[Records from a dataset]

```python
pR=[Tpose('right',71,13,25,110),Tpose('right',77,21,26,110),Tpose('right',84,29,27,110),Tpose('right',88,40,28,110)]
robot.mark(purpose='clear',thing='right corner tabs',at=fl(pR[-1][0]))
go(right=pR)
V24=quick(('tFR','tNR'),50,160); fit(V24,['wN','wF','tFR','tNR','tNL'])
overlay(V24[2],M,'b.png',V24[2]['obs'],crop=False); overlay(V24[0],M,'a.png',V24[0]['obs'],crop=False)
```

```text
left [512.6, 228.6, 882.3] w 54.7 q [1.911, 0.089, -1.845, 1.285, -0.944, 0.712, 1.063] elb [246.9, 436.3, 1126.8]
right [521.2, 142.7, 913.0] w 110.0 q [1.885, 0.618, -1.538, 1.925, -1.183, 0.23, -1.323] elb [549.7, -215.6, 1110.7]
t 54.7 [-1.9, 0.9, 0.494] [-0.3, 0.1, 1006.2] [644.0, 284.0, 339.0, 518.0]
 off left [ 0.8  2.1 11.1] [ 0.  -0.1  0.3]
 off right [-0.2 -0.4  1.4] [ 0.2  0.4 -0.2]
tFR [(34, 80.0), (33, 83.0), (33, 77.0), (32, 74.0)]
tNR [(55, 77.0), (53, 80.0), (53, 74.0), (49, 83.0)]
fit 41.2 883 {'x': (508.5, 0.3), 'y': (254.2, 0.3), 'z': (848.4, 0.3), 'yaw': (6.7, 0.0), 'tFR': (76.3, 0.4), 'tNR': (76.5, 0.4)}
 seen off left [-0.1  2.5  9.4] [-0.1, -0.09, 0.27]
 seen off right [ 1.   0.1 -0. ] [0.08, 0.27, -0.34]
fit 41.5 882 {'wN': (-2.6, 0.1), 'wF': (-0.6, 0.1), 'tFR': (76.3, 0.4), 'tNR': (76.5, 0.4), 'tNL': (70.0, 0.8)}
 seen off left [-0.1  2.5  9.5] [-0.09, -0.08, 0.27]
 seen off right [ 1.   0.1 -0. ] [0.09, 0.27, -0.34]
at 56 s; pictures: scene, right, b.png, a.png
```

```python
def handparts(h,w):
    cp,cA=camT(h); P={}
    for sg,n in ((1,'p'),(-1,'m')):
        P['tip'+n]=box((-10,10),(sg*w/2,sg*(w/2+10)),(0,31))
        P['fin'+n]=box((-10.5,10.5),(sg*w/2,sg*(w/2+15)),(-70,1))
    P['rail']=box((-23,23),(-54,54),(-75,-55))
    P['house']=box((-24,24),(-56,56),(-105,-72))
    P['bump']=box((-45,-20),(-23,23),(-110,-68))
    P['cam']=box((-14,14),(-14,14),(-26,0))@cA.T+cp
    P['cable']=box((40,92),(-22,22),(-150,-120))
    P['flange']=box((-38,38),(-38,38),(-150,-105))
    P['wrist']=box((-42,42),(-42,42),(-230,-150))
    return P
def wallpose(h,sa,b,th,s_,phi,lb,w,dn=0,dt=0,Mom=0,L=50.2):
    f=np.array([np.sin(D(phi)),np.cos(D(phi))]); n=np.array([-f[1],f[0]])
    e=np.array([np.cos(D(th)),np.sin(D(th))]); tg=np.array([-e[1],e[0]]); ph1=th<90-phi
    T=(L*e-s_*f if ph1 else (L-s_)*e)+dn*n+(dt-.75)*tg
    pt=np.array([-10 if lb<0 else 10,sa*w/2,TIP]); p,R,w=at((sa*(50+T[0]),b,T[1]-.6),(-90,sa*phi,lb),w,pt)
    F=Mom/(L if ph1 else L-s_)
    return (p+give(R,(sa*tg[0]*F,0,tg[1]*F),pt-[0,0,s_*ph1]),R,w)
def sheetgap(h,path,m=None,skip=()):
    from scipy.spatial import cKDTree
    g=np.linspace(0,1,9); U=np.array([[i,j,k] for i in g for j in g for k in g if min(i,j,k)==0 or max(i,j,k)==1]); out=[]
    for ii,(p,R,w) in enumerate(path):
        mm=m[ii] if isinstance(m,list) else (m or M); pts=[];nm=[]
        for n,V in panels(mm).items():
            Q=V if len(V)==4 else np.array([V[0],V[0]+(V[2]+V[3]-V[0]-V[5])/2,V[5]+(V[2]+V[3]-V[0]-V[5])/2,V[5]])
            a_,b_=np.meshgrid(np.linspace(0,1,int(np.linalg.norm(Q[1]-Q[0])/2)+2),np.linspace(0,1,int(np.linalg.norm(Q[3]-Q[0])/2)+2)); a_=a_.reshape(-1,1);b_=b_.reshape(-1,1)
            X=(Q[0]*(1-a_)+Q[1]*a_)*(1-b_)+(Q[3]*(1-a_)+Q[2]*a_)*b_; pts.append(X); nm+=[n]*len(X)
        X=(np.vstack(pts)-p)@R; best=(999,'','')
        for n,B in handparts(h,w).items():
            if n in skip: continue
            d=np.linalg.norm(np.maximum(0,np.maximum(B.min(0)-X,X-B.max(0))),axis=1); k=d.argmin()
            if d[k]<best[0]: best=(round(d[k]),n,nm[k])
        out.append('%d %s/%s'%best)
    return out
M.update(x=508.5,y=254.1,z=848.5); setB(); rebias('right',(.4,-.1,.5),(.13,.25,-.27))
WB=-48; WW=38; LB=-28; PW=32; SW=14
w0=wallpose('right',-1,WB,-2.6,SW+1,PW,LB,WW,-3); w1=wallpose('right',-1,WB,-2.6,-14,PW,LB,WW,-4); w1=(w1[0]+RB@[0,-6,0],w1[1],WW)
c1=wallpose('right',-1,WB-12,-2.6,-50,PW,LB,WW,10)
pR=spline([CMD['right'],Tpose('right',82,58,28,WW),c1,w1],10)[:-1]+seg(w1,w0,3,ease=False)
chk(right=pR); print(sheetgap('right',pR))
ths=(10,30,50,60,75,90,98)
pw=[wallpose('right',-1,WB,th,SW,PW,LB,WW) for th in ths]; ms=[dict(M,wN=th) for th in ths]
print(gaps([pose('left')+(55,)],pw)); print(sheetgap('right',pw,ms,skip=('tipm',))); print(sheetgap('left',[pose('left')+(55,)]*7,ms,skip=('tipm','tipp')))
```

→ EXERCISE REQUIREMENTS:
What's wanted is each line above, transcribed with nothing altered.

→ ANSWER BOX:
```python
pR=[Tpose('right',71,13,25,110),Tpose('right',77,21,26,110),Tpose('right',84,29,27,110),Tpose('right',88,40,28,110)]
robot.mark(purpose='clear',thing='right corner tabs',at=fl(pR[-1][0]))
go(right=pR)
V24=quick(('tFR','tNR'),50,160); fit(V24,['wN','wF','tFR','tNR','tNL'])
overlay(V24[2],M,'b.png',V24[2]['obs'],crop=False); overlay(V24[0],M,'a.png',V24[0]['obs'],crop=False)
```

```text
left [512.6, 228.6, 882.3] w 54.7 q [1.911, 0.089, -1.845, 1.285, -0.944, 0.712, 1.063] elb [246.9, 436.3, 1126.8]
right [521.2, 142.7, 913.0] w 110.0 q [1.885, 0.618, -1.538, 1.925, -1.183, 0.23, -1.323] elb [549.7, -215.6, 1110.7]
t 54.7 [-1.9, 0.9, 0.494] [-0.3, 0.1, 1006.2] [644.0, 284.0, 339.0, 518.0]
 off left [ 0.8  2.1 11.1] [ 0.  -0.1  0.3]
 off right [-0.2 -0.4  1.4] [ 0.2  0.4 -0.2]
tFR [(34, 80.0), (33, 83.0), (33, 77.0), (32, 74.0)]
tNR [(55, 77.0), (53, 80.0), (53, 74.0), (49, 83.0)]
fit 41.2 883 {'x': (508.5, 0.3), 'y': (254.2, 0.3), 'z': (848.4, 0.3), 'yaw': (6.7, 0.0), 'tFR': (76.3, 0.4), 'tNR': (76.5, 0.4)}
 seen off left [-0.1  2.5  9.4] [-0.1, -0.09, 0.27]
 seen off right [ 1.   0.1 -0. ] [0.08, 0.27, -0.34]
fit 41.5 882 {'wN': (-2.6, 0.1), 'wF': (-0.6, 0.1), 'tFR': (76.3, 0.4), 'tNR': (76.5, 0.4), 'tNL': (70.0, 0.8)}
 seen off left [-0.1  2.5  9.5] [-0.09, -0.08, 0.27]
 seen off right [ 1.   0.1 -0. ] [0.09, 0.27, -0.34]
at 56 s; pictures: scene, right, b.png, a.png
```

```python
def handparts(h,w):
    cp,cA=camT(h); P={}
    for sg,n in ((1,'p'),(-1,'m')):
        P['tip'+n]=box((-10,10),(sg*w/2,sg*(w/2+10)),(0,31))
        P['fin'+n]=box((-10.5,10.5),(sg*w/2,sg*(w/2+15)),(-70,1))
    P['rail']=box((-23,23),(-54,54),(-75,-55))
    P['house']=box((-24,24),(-56,56),(-105,-72))
    P['bump']=box((-45,-20),(-23,23),(-110,-68))
    P['cam']=box((-14,14),(-14,14),(-26,0))@cA.T+cp
    P['cable']=box((40,92),(-22,22),(-150,-120))
    P['flange']=box((-38,38),(-38,38),(-150,-105))
    P['wrist']=box((-42,42),(-42,42),(-230,-150))
    return P
def wallpose(h,sa,b,th,s_,phi,lb,w,dn=0,dt=0,Mom=0,L=50.2):
    f=np.array([np.sin(D(phi)),np.cos(D(phi))]); n=np.array([-f[1],f[0]])
    e=np.array([np.cos(D(th)),np.sin(D(th))]); tg=np.array([-e[1],e[0]]); ph1=th<90-phi
    T=(L*e-s_*f if ph1 else (L-s_)*e)+dn*n+(dt-.75)*tg
    pt=np.array([-10 if lb<0 else 10,sa*w/2,TIP]); p,R,w=at((sa*(50+T[0]),b,T[1]-.6),(-90,sa*phi,lb),w,pt)
    F=Mom/(L if ph1 else L-s_)
    return (p+give(R,(sa*tg[0]*F,0,tg[1]*F),pt-[0,0,s_*ph1]),R,w)
def sheetgap(h,path,m=None,skip=()):
    from scipy.spatial import cKDTree
    g=np.linspace(0,1,9); U=np.array([[i,j,k] for i in g for j in g for k in g if min(i,j,k)==0 or max(i,j,k)==1]); out=[]
    for ii,(p,R,w) in enumerate(path):
        mm=m[ii] if isinstance(m,list) else (m or M); pts=[];nm=[]
        for n,V in panels(mm).items():
            Q=V if len(V)==4 else np.array([V[0],V[0]+(V[2]+V[3]-V[0]-V[5])/2,V[5]+(V[2]+V[3]-V[0]-V[5])/2,V[5]])
            a_,b_=np.meshgrid(np.linspace(0,1,int(np.linalg.norm(Q[1]-Q[0])/2)+2),np.linspace(0,1,int(np.linalg.norm(Q[3]-Q[0])/2)+2)); a_=a_.reshape(-1,1);b_=b_.reshape(-1,1)
            X=(Q[0]*(1-a_)+Q[1]*a_)*(1-b_)+(Q[3]*(1-a_)+Q[2]*a_)*b_; pts.append(X); nm+=[n]*len(X)
        X=(np.vstack(pts)-p)@R; best=(999,'','')
        for n,B in handparts(h,w).items():
            if n in skip: continue
            d=np.linalg.norm(np.maximum(0,np.maximum(B.min(0)-X,X-B.max(0))),axis=1); k=d.argmin()
            if d[k]<best[0]: best=(round(d[k]),n,nm[k])
        out.append('%d %s/%s'%best)
    return out
M.update(x=508.5,y=254.1,z=848.5); setB(); rebias('right',(.4,-.1,.5),(.13,.25,-.27))
WB=-48; WW=38; LB=-28; PW=32; SW=14
w0=wallpose('right',-1,WB,-2.6,SW+1,PW,LB,WW,-3); w1=wallpose('right',-1,WB,-2.6,-14,PW,LB,WW,-4); w1=(w1[0]+RB@[0,-6,0],w1[1],WW)
c1=wallpose('right',-1,WB-12,-2.6,-50,PW,LB,WW,10)
pR=spline([CMD['right'],Tpose('right',82,58,28,WW),c1,w1],10)[:-1]+seg(w1,w0,3,ease=False)
chk(right=pR); print(sheetgap('right',pR))
ths=(10,30,50,60,75,90,98)
pw=[wallpose('right',-1,WB,th,SW,PW,LB,WW) for th in ths]; ms=[dict(M,wN=th) for th in ths]
print(gaps([pose('left')+(55,)],pw)); print(sheetgap('right',pw,ms,skip=('tipm',))); print(sheetgap('left',[pose('left')+(55,)]*7,ms,skip=('tipm','tipp')))
```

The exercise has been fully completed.